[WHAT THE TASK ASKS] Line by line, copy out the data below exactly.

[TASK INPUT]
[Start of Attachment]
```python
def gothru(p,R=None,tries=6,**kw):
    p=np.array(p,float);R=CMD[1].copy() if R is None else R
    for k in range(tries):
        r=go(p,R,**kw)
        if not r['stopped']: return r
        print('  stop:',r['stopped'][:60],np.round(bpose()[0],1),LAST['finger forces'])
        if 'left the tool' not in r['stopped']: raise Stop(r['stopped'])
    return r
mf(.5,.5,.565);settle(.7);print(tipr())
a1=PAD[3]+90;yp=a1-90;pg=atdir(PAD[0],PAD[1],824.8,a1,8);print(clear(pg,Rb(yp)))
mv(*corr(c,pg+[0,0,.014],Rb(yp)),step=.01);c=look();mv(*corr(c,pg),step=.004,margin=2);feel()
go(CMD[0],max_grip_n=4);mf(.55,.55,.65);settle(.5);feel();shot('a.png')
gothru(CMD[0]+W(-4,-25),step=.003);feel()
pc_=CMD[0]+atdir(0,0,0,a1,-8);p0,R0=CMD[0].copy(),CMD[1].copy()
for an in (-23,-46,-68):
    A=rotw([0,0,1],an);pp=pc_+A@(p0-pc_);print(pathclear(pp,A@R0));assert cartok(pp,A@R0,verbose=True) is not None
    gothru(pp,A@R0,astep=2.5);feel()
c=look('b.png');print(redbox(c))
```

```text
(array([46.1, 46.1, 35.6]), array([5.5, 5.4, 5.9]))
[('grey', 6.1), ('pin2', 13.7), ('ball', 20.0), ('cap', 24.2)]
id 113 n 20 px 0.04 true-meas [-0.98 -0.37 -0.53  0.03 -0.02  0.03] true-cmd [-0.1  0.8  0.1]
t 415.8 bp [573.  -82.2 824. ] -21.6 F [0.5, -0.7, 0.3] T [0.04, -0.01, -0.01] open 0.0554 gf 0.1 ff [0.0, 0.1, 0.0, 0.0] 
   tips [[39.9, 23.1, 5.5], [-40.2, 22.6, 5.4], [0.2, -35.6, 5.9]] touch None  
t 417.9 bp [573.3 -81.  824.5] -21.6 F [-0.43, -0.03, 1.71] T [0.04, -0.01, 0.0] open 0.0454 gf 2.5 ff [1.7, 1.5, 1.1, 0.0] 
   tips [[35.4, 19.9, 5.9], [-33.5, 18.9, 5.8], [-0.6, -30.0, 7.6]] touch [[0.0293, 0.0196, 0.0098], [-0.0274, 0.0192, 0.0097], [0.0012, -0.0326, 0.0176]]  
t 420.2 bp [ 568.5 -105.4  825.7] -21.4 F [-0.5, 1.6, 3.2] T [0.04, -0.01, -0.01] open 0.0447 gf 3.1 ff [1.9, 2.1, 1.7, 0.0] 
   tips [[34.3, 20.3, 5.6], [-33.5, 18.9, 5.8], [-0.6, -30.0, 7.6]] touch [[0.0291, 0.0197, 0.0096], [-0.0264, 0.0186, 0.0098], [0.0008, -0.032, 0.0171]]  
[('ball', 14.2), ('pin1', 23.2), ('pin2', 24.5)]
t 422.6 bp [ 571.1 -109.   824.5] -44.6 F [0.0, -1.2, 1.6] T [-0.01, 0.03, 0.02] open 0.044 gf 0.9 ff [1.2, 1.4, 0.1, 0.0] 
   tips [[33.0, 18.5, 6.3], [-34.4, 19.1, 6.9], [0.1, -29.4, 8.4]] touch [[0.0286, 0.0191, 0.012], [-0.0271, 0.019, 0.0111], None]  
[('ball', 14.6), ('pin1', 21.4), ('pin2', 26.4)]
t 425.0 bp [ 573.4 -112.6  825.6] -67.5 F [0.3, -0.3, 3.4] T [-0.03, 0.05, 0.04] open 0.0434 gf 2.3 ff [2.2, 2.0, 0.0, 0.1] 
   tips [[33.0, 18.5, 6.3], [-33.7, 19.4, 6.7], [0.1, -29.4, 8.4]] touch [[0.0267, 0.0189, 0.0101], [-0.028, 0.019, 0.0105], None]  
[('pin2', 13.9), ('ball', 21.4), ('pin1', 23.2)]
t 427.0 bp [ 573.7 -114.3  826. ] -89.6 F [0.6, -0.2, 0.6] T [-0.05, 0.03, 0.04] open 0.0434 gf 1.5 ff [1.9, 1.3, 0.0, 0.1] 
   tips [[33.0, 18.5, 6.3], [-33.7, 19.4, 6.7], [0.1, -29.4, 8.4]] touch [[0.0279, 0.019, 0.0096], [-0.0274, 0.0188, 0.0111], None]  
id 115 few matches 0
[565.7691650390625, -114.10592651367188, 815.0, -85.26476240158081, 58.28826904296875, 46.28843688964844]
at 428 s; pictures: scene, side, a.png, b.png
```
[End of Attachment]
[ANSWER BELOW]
```python
def gothru(p,R=None,tries=6,**kw):
    p=np.array(p,float);R=CMD[1].copy() if R is None else R
    for k in range(tries):
        r=go(p,R,**kw)
        if not r['stopped']: return r
        print('  stop:',r['stopped'][:60],np.round(bpose()[0],1),LAST['finger forces'])
        if 'left the tool' not in r['stopped']: raise Stop(r['stopped'])
    return r
mf(.5,.5,.565);settle(.7);print(tipr())
a1=PAD[3]+90;yp=a1-90;pg=atdir(PAD[0],PAD[1],824.8,a1,8);print(clear(pg,Rb(yp)))
mv(*corr(c,pg+[0,0,.014],Rb(yp)),step=.01);c=look();mv(*corr(c,pg),step=.004,margin=2);feel()
go(CMD[0],max_grip_n=4);mf(.55,.55,.65);settle(.5);feel();shot('a.png')
gothru(CMD[0]+W(-4,-25),step=.003);feel()
pc_=CMD[0]+atdir(0,0,0,a1,-8);p0,R0=CMD[0].copy(),CMD[1].copy()
for an in (-23,-46,-68):
    A=rotw([0,0,1],an);pp=pc_+A@(p0-pc_);print(pathclear(pp,A@R0));assert cartok(pp,A@R0,verbose=True) is not None
    gothru(pp,A@R0,astep=2.5);feel()
c=look('b.png');print(redbox(c))
```

```text
(array([46.1, 46.1, 35.6]), array([5.5, 5.4, 5.9]))
[('grey', 6.1), ('pin2', 13.7), ('ball', 20.0), ('cap', 24.2)]
id 113 n 20 px 0.04 true-meas [-0.98 -0.37 -0.53  0.03 -0.02  0.03] true-cmd [-0.1  0.8  0.1]
t 415.8 bp [573.  -82.2 824. ] -21.6 F [0.5, -0.7, 0.3] T [0.04, -0.01, -0.01] open 0.0554 gf 0.1 ff [0.0, 0.1, 0.0, 0.0] 
   tips [[39.9, 23.1, 5.5], [-40.2, 22.6, 5.4], [0.2, -35.6, 5.9]] touch None  
t 417.9 bp [573.3 -81.  824.5] -21.6 F [-0.43, -0.03, 1.71] T [0.04, -0.01, 0.0] open 0.0454 gf 2.5 ff [1.7, 1.5, 1.1, 0.0] 
   tips [[35.4, 19.9, 5.9], [-33.5, 18.9, 5.8], [-0.6, -30.0, 7.6]] touch [[0.0293, 0.0196, 0.0098], [-0.0274, 0.0192, 0.0097], [0.0012, -0.0326, 0.0176]]  
t 420.2 bp [ 568.5 -105.4  825.7] -21.4 F [-0.5, 1.6, 3.2] T [0.04, -0.01, -0.01] open 0.0447 gf 3.1 ff [1.9, 2.1, 1.7, 0.0] 
   tips [[34.3, 20.3, 5.6], [-33.5, 18.9, 5.8], [-0.6, -30.0, 7.6]] touch [[0.0291, 0.0197, 0.0096], [-0.0264, 0.0186, 0.0098], [0.0008, -0.032, 0.0171]]  
[('ball', 14.2), ('pin1', 23.2), ('pin2', 24.5)]
t 422.6 bp [ 571.1 -109.   824.5] -44.6 F [0.0, -1.2, 1.6] T [-0.01, 0.03, 0.02] open 0.044 gf 0.9 ff [1.2, 1.4, 0.1, 0.0] 
   tips [[33.0, 18.5, 6.3], [-34.4, 19.1, 6.9], [0.1, -29.4, 8.4]] touch [[0.0286, 0.0191, 0.012], [-0.0271, 0.019, 0.0111], None]  
[('ball', 14.6), ('pin1', 21.4), ('pin2', 26.4)]
t 425.0 bp [ 573.4 -112.6  825.6] -67.5 F [0.3, -0.3, 3.4] T [-0.03, 0.05, 0.04] open 0.0434 gf 2.3 ff [2.2, 2.0, 0.0, 0.1] 
   tips [[33.0, 18.5, 6.3], [-33.7, 19.4, 6.7], [0.1, -29.4, 8.4]] touch [[0.0267, 0.0189, 0.0101], [-0.028, 0.019, 0.0105], None]  
[('pin2', 13.9), ('ball', 21.4), ('pin1', 23.2)]
t 427.0 bp [ 573.7 -114.3  826. ] -89.6 F [0.6, -0.2, 0.6] T [-0.05, 0.03, 0.04] open 0.0434 gf 1.5 ff [1.9, 1.3, 0.0, 0.1] 
   tips [[33.0, 18.5, 6.3], [-33.7, 19.4, 6.7], [0.1, -29.4, 8.4]] touch [[0.0279, 0.019, 0.0096], [-0.0274, 0.0188, 0.0111], None]  
id 115 few matches 0
[565.7691650390625, -114.10592651367188, 815.0, -85.26476240158081, 58.28826904296875, 46.28843688964844]
at 428 s; pictures: scene, side, a.png, b.png
```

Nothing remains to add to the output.